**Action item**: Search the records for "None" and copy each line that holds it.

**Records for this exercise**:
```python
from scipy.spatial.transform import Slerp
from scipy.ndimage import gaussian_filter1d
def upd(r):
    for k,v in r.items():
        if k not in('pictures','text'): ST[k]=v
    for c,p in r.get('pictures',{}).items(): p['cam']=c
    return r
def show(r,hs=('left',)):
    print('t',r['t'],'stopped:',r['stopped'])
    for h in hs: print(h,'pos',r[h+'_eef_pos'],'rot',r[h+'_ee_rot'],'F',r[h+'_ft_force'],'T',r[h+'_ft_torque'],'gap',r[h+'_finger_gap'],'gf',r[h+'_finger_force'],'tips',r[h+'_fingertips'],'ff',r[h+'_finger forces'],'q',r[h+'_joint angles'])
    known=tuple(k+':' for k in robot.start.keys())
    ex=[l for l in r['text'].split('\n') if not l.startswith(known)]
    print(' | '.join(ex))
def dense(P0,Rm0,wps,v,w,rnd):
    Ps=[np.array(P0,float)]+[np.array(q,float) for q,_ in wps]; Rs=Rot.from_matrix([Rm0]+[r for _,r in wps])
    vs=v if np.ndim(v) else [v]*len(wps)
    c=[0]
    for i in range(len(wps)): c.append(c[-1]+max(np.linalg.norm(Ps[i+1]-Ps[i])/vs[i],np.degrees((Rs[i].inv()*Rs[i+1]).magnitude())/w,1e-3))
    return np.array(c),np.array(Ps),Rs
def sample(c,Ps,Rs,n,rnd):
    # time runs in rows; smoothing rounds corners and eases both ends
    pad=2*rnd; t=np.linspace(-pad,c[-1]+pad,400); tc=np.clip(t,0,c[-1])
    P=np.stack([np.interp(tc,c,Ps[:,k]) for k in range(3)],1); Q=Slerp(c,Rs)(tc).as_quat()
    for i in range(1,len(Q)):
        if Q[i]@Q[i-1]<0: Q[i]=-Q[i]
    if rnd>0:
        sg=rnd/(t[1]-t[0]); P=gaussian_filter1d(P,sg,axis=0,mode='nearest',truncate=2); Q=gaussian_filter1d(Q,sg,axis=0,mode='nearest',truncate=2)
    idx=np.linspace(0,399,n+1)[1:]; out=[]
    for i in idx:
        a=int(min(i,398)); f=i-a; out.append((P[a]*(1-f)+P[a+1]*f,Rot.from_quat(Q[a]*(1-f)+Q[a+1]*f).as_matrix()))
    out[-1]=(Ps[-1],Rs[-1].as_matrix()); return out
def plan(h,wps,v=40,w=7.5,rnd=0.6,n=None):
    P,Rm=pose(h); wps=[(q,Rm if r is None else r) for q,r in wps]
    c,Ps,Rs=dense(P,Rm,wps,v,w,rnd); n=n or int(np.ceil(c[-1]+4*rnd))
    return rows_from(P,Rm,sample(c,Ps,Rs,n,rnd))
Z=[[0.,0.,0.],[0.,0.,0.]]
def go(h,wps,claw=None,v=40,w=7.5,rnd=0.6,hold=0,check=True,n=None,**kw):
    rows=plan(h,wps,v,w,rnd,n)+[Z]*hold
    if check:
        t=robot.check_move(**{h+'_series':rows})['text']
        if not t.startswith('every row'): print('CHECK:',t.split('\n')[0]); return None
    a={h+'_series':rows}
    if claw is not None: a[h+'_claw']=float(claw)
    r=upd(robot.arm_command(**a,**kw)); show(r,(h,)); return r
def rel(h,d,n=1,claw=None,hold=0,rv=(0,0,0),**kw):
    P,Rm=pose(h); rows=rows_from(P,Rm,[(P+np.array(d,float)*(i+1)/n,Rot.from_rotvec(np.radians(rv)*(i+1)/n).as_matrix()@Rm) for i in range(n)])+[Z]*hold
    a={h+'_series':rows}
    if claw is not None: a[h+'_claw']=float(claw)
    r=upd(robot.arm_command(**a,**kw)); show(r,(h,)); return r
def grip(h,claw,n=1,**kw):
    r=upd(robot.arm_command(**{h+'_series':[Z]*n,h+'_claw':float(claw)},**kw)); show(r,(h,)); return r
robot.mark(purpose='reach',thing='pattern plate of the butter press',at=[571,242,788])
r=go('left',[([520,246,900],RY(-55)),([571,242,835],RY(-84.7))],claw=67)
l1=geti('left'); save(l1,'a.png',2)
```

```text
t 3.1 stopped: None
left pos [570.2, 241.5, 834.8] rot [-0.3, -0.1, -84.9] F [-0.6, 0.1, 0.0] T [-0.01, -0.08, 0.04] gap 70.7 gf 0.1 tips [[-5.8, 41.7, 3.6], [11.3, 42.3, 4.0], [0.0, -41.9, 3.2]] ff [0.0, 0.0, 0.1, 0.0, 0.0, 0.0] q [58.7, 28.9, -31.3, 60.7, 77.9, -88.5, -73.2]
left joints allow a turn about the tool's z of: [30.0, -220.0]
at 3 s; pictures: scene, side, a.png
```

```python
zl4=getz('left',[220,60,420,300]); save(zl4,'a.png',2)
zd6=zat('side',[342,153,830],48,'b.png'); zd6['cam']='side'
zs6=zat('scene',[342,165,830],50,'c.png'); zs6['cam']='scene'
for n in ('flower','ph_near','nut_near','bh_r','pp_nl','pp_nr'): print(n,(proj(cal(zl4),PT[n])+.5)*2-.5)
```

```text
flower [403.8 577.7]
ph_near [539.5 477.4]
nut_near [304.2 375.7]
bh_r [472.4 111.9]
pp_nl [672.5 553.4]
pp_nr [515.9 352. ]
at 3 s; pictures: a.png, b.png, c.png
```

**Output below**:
def plan(h,wps,v=40,w=7.5,rnd=0.6,n=None):
    P,Rm=pose(h); wps=[(q,Rm if r is None else r) for q,r in wps]
def go(h,wps,claw=None,v=40,w=7.5,rnd=0.6,hold=0,check=True,n=None,**kw):
        if not t.startswith('every row'): print('CHECK:',t.split('\n')[0]); return None
    if claw is not None: a[h+'_claw']=float(claw)
def rel(h,d,n=1,claw=None,hold=0,rv=(0,0,0),**kw):
    if claw is not None: a[h+'_claw']=float(claw)
t 3.1 stopped: None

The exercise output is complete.